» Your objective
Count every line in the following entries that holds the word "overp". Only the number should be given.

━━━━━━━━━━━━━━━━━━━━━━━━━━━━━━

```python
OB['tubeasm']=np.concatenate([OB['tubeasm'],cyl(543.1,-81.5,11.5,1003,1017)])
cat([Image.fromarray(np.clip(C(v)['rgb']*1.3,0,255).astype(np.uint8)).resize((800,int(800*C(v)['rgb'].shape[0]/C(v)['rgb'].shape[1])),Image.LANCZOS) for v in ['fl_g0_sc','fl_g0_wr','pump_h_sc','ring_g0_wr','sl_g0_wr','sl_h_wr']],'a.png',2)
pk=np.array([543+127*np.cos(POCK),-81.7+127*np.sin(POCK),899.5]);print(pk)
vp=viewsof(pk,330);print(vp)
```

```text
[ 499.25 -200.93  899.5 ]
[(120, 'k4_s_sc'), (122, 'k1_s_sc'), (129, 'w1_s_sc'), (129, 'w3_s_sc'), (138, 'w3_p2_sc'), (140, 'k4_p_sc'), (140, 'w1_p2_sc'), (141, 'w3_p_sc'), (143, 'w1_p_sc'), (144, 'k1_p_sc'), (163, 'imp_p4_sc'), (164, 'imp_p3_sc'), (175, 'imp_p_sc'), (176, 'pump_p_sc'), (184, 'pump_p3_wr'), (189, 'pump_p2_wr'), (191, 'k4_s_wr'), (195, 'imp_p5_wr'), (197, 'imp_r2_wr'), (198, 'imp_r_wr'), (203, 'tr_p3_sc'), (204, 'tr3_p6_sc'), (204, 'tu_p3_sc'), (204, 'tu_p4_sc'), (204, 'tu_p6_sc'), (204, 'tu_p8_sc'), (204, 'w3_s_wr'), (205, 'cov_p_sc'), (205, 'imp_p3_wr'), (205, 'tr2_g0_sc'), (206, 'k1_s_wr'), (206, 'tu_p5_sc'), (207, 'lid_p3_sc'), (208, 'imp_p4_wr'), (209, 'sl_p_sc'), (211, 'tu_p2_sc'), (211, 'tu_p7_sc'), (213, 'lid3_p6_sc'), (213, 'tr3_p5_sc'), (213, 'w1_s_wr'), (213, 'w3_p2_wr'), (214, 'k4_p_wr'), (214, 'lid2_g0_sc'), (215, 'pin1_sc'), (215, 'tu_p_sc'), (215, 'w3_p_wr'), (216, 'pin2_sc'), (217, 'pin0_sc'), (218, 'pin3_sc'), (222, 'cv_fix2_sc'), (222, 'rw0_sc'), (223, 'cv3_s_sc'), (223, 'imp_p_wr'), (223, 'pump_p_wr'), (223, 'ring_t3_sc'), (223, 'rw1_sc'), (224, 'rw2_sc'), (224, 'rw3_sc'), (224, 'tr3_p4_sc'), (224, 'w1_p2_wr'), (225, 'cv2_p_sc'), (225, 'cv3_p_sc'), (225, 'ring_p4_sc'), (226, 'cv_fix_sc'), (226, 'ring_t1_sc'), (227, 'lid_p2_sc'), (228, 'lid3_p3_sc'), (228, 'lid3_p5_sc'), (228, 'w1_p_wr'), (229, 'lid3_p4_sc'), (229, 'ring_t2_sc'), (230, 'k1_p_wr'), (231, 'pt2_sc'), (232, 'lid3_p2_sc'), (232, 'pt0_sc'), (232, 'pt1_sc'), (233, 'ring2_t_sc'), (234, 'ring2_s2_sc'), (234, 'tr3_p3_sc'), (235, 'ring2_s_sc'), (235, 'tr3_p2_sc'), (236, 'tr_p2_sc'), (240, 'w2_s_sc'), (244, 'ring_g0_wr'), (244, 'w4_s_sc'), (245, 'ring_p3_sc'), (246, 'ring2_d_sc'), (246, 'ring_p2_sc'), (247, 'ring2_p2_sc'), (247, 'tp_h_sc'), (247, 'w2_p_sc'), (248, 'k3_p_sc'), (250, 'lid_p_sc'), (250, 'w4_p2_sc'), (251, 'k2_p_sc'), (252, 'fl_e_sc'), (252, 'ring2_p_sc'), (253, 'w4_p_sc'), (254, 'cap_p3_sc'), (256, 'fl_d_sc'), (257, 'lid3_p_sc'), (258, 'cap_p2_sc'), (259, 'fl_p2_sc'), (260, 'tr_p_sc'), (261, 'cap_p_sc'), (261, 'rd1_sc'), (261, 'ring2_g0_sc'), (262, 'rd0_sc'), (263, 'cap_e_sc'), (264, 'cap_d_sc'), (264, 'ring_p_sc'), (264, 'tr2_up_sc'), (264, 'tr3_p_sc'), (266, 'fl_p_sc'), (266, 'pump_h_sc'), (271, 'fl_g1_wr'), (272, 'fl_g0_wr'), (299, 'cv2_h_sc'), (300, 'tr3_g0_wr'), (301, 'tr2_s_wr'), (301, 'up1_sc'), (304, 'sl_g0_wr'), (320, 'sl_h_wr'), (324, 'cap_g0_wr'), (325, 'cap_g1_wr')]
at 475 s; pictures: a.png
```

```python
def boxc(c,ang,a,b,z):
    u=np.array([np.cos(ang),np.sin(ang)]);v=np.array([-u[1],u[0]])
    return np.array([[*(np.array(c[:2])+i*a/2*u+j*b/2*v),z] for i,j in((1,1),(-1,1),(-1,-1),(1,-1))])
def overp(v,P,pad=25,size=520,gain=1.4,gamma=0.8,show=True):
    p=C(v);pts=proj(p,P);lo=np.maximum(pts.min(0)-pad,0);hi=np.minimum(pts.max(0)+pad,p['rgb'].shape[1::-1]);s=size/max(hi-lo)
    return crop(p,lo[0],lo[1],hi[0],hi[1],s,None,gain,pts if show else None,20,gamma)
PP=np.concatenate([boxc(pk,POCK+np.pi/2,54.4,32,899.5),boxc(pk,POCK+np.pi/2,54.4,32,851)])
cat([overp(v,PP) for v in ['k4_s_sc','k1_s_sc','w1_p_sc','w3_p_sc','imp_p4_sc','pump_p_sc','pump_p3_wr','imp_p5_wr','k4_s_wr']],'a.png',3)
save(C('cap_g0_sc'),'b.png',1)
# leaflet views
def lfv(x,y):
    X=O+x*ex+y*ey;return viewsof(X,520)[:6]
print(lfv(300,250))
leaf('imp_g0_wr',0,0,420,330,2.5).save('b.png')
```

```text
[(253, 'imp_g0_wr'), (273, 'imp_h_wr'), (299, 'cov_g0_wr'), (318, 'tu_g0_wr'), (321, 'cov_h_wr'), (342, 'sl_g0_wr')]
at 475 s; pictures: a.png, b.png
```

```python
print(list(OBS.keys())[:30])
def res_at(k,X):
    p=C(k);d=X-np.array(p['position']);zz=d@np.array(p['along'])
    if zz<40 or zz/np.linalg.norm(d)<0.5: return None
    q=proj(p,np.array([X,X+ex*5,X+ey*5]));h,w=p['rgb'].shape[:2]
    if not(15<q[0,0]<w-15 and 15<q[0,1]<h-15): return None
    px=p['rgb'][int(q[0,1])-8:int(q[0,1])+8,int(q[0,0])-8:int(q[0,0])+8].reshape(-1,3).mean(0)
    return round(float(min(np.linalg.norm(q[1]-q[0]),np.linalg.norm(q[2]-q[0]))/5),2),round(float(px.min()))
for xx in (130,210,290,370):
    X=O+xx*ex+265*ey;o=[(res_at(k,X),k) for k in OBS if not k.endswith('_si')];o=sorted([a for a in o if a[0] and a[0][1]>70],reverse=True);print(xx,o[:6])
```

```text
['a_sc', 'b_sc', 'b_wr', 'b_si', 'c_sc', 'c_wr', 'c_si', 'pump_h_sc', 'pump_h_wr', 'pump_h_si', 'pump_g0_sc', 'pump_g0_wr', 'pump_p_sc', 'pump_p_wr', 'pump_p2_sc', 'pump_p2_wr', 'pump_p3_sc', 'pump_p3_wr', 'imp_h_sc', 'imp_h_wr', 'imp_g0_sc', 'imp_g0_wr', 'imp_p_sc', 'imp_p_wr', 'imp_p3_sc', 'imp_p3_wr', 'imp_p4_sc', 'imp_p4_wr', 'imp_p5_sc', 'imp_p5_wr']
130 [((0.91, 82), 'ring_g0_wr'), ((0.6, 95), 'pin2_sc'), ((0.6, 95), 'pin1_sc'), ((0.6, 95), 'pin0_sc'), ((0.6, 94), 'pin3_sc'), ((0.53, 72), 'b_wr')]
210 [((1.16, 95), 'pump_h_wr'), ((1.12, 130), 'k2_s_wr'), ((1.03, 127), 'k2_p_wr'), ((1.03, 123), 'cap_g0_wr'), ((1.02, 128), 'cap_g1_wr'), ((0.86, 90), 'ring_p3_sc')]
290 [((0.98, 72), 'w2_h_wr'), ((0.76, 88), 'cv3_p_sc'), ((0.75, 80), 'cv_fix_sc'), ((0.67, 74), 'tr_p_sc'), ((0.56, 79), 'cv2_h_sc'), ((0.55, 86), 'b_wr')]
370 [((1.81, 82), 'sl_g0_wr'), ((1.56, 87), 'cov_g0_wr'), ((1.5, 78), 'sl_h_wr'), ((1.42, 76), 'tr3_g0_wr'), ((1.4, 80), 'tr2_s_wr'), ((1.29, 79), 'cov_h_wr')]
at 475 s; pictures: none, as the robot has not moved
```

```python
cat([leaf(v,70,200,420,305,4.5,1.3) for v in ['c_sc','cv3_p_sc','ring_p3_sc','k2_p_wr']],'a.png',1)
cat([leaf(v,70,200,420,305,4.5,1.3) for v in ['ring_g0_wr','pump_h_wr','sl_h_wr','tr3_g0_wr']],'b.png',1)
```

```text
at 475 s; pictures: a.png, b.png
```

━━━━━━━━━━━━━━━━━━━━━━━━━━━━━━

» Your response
2